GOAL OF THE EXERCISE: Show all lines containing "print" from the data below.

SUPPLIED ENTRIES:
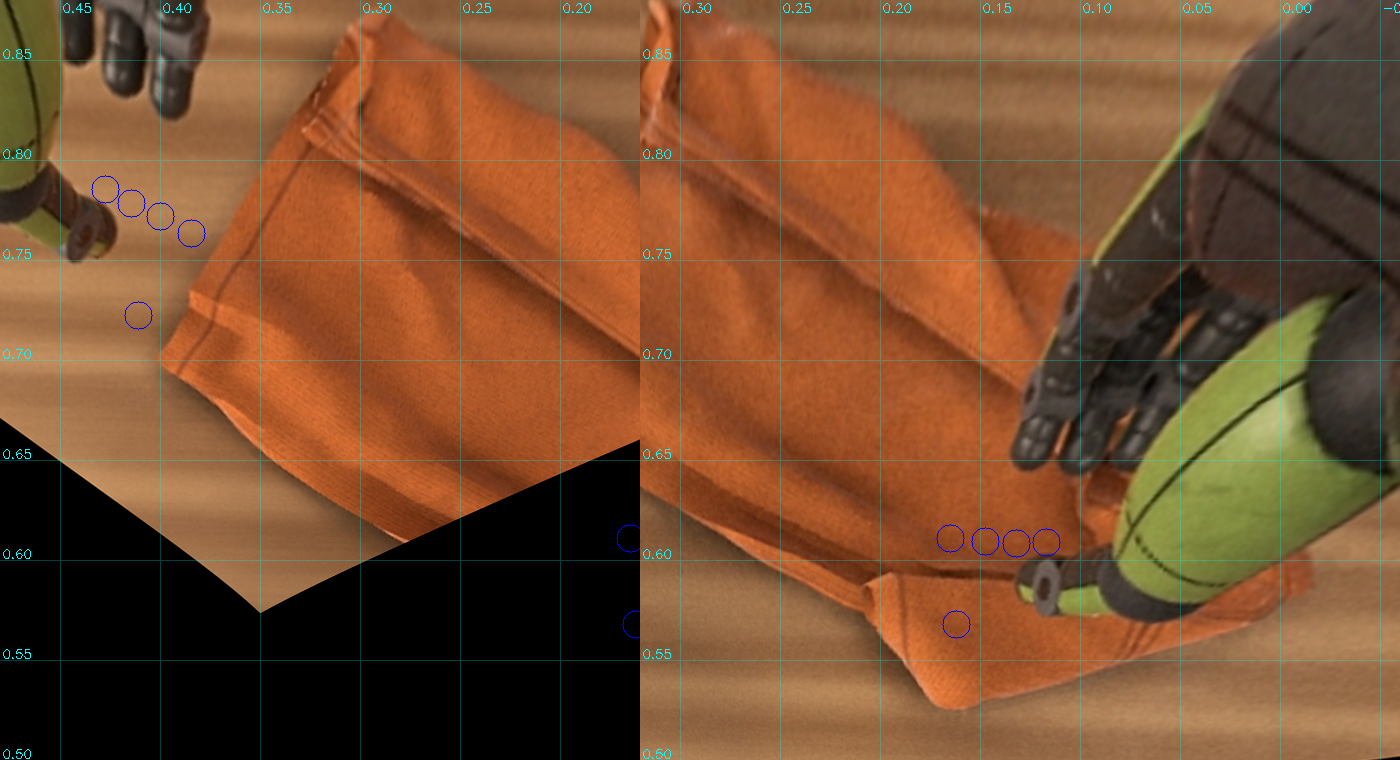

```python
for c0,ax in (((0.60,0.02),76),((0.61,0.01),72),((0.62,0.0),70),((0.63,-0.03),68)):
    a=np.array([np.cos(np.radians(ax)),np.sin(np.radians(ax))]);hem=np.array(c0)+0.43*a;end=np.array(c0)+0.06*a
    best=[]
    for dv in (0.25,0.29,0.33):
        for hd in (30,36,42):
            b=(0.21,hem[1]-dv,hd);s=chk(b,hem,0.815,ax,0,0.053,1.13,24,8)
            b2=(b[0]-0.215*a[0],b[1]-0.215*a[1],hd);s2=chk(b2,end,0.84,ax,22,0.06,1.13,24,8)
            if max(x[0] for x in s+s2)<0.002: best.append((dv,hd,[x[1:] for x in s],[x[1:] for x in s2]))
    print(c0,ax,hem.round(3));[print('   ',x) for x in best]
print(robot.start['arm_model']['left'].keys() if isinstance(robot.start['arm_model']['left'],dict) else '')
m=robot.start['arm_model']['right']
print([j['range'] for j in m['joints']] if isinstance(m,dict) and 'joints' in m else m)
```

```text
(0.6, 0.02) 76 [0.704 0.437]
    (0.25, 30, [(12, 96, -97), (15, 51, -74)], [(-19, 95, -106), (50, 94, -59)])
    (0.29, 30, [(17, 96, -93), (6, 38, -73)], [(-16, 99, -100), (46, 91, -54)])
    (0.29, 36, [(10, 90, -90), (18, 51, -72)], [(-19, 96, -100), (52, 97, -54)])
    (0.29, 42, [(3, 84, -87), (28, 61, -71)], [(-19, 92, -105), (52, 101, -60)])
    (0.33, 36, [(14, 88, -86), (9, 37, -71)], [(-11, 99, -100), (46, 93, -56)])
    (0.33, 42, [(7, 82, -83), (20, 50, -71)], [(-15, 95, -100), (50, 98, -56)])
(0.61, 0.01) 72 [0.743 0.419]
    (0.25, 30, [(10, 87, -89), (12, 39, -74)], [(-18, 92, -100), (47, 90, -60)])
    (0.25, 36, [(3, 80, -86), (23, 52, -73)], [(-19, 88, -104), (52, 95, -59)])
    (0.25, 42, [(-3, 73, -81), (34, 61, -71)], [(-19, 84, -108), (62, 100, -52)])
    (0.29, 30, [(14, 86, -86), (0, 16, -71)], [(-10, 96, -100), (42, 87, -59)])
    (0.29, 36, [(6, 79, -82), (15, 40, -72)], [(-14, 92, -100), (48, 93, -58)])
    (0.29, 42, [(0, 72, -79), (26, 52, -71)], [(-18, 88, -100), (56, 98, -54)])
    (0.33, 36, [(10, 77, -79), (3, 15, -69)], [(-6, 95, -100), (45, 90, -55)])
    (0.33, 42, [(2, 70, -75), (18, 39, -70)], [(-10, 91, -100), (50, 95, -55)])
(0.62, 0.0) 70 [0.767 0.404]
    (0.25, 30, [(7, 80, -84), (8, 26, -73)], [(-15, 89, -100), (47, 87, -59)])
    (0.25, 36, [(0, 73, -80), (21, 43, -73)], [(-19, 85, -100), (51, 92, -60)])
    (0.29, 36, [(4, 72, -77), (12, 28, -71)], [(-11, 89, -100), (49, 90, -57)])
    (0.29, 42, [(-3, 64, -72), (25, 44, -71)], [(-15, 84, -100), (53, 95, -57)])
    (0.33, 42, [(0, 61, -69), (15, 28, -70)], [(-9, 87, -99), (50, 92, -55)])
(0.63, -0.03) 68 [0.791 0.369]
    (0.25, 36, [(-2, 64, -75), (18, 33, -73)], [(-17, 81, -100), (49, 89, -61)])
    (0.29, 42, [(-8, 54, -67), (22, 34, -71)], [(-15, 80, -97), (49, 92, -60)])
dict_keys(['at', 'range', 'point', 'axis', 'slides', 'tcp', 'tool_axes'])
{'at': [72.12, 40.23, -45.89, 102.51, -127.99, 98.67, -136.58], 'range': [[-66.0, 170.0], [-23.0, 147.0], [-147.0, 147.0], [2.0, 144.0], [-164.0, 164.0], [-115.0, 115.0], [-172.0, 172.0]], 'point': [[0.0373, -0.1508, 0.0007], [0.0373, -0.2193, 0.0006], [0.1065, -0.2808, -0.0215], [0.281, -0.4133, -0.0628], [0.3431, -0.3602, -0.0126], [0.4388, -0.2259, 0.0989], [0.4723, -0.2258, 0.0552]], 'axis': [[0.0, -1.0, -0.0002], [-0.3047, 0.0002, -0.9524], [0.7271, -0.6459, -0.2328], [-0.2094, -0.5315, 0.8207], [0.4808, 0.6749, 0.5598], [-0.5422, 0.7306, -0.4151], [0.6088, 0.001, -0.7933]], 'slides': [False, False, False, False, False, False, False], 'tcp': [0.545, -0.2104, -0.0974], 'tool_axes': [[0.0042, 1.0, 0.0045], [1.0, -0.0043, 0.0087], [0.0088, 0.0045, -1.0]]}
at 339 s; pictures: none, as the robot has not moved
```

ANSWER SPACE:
    print(c0,ax,hem.round(3));[print('   ',x) for x in best]
print(robot.start['arm_model']['left'].keys() if isinstance(robot.start['arm_model']['left'],dict) else '')
print([j['range'] for j in m['joints']] if isinstance(m,dict) and 'joints' in m else m)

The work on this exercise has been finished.